Segundo o delegado Cláudio Batista, titular da 105ª DP (Retiro), quatro pessoas ainda estão foragidas. Uma delas se trata de um homem considerado foragido do sistema prisional desde o ano passado. Outros quatro homens já estavam presos, cumprindo suas penas em presídios do estado.

Nas buscas realizadas pelos agentes da Subsecretaria Operacional da Secretaria de Administração Penitenciária, nas celas dos quatro homens que já estavam presos, foram encontrados dinheiro, telefones celulares e anotações referentes ao movimento da organização. Na casa da esposa de um dos líderes do “movimento”, os policiais apreenderam dinheiro e um carro de luxo.

Os suspeitos vinham sendo investigados em um inquérito instaurado pela Polícia Civil  pelos crimes de tráfico de drogas e associação criminosa. As primeiras prisões, feitas por agentes do Serviço Reservado da PM com policiais da 105ª DP (Retiro), aconteceram no Bairro da Glória e no Samambaia.
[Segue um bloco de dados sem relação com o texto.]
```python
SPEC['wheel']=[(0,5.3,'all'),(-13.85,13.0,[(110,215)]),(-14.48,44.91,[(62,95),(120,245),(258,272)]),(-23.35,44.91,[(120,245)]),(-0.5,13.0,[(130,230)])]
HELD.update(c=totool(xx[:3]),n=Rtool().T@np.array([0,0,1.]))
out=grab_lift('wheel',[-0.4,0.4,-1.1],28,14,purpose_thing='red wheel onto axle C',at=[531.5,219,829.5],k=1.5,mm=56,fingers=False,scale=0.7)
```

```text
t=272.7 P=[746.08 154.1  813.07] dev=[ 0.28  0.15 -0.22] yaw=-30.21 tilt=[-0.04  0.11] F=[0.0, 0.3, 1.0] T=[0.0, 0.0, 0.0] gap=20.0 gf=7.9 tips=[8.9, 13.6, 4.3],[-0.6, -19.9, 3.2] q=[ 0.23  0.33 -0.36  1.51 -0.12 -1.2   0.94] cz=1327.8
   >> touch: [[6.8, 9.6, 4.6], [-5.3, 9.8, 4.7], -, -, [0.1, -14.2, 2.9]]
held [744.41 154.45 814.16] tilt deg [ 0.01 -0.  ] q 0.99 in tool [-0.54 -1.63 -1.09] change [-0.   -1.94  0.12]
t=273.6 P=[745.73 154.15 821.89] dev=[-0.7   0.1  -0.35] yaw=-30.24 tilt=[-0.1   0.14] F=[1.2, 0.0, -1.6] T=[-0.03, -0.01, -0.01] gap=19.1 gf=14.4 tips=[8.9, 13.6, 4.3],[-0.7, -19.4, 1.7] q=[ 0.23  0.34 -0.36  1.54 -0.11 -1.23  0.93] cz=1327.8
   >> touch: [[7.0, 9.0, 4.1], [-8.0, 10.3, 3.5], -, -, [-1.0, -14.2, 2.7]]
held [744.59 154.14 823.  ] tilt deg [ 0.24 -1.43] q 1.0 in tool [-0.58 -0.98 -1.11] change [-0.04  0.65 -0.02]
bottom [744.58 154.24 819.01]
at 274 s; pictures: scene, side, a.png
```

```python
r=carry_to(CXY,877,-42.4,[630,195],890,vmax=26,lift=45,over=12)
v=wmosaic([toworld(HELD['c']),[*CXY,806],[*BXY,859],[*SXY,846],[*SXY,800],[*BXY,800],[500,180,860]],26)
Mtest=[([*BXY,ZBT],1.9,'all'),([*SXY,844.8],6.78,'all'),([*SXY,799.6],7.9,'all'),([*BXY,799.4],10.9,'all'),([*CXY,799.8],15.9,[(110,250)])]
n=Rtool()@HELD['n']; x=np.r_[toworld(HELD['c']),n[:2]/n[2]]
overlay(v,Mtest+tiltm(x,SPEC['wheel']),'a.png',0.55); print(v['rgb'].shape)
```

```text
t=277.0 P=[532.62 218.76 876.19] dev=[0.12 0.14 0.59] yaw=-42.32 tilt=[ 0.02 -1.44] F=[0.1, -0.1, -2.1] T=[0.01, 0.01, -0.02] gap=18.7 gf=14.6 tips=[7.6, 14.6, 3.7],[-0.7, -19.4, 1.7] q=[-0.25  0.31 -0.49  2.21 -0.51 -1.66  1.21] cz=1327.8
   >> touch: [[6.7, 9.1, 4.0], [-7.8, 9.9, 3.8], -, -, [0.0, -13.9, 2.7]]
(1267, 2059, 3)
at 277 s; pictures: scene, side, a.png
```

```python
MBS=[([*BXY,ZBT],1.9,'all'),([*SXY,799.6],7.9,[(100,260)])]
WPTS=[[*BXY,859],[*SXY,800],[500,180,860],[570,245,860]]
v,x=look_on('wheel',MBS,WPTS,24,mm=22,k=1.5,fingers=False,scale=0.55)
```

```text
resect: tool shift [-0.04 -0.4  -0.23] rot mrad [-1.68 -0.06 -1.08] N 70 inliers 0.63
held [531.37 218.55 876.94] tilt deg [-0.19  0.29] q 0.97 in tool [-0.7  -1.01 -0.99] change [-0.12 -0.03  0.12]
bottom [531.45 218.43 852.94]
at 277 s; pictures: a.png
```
 “O objetivo era desarticular a organização criminosa responsável pela distribuição e venda de drogas na comunidade do Morro da Glória. As investigações tiveram início ainda no primeiro semestre de 2018, quando traficantes passaram a rivalizar por conta do domínio de pontos de venda de drogas”, explica o delegado Cláudio Batista, que liderou a operação.

A disputa pelos pontos de venda de drogas já havia resultado, inclusive, na morte de integrantes dos dois grupos rivais. No decorrer das investigações desses homicídios, a Polícia Civil apurou a existência de uma organização criminosa estruturada, identificando as diretrizes de distribuição de droga e arrecadação de dinheiro passadas pelos principais líderes dos bandos, de dentro das unidades prisionais onde cumpriam pena.

“Porém, as diárias e bem sucedidas incursões de policiais civis e militares na comunidade garantiram um volume alto de apreensões, prisões e informações. Assim, ficou claro que o tráfico no local havia deixado de ser uma ação isolada de três ou quatro pessoas para passar a ser ramificação de uma estrutura maior, vinculada à facção criminosa responsável pela distribuição de drogas em grandes comunidades da cidade do Rio de Janeiro”, detalha o delegado.

Segundo Cláudio Batista, através de interceptação telefônica autorizada pela 2ª Vara Criminal, foi possível detalhar a dinâmica da organização, inclusive, com identificação de posições na hierarquia estrutural do tráfico no local e apurar um movimento mensal de aproximadamente R$ 400 mil, proveniente da venda do entorpecente.